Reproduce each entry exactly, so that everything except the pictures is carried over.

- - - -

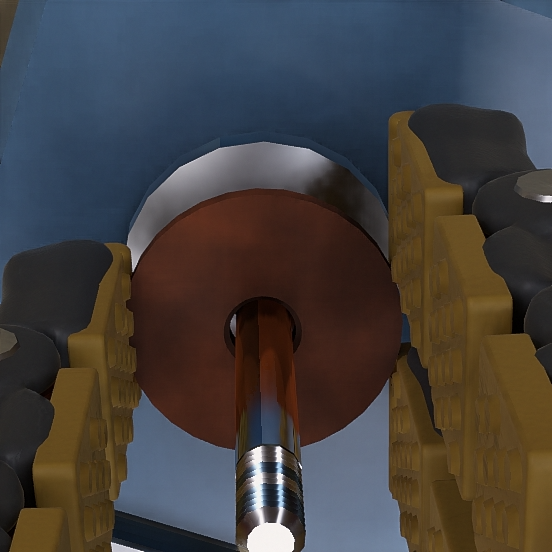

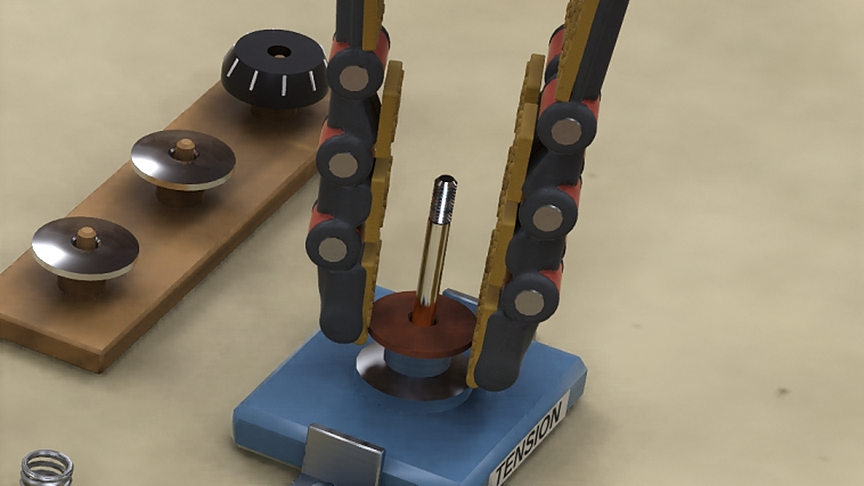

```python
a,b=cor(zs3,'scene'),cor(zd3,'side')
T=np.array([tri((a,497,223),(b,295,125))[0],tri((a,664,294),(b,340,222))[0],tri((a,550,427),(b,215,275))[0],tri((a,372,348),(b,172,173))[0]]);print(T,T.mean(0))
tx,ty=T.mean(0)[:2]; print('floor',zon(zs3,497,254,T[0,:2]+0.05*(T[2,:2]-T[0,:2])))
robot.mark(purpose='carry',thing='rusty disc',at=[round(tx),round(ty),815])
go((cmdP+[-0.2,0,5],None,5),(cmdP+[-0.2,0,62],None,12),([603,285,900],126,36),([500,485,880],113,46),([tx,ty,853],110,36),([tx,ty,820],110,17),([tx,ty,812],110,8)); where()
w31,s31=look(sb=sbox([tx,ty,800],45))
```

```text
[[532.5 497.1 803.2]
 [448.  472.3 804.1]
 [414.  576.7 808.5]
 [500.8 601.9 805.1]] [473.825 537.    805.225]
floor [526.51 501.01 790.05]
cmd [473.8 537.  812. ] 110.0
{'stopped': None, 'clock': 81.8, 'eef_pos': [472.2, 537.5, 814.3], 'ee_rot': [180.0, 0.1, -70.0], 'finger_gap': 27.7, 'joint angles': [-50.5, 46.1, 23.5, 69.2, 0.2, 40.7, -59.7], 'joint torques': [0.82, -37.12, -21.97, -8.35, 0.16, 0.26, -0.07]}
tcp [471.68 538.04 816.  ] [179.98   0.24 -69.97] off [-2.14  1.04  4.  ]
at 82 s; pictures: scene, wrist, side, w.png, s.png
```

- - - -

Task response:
```python
a,b=cor(zs3,'scene'),cor(zd3,'side')
T=np.array([tri((a,497,223),(b,295,125))[0],tri((a,664,294),(b,340,222))[0],tri((a,550,427),(b,215,275))[0],tri((a,372,348),(b,172,173))[0]]);print(T,T.mean(0))
tx,ty=T.mean(0)[:2]; print('floor',zon(zs3,497,254,T[0,:2]+0.05*(T[2,:2]-T[0,:2])))
robot.mark(purpose='carry',thing='rusty disc',at=[round(tx),round(ty),815])
go((cmdP+[-0.2,0,5],None,5),(cmdP+[-0.2,0,62],None,12),([603,285,900],126,36),([500,485,880],113,46),([tx,ty,853],110,36),([tx,ty,820],110,17),([tx,ty,812],110,8)); where()
w31,s31=look(sb=sbox([tx,ty,800],45))
```

```text
[[532.5 497.1 803.2]
 [448.  472.3 804.1]
 [414.  576.7 808.5]
 [500.8 601.9 805.1]] [473.825 537.    805.225]
floor [526.51 501.01 790.05]
cmd [473.8 537.  812. ] 110.0
{'stopped': None, 'clock': 81.8, 'eef_pos': [472.2, 537.5, 814.3], 'ee_rot': [180.0, 0.1, -70.0], 'finger_gap': 27.7, 'joint angles': [-50.5, 46.1, 23.5, 69.2, 0.2, 40.7, -59.7], 'joint torques': [0.82, -37.12, -21.97, -8.35, 0.16, 0.26, -0.07]}
tcp [471.68 538.04 816.  ] [179.98   0.24 -69.97] off [-2.14  1.04  4.  ]
at 82 s; pictures: scene, wrist, side, w.png, s.png
```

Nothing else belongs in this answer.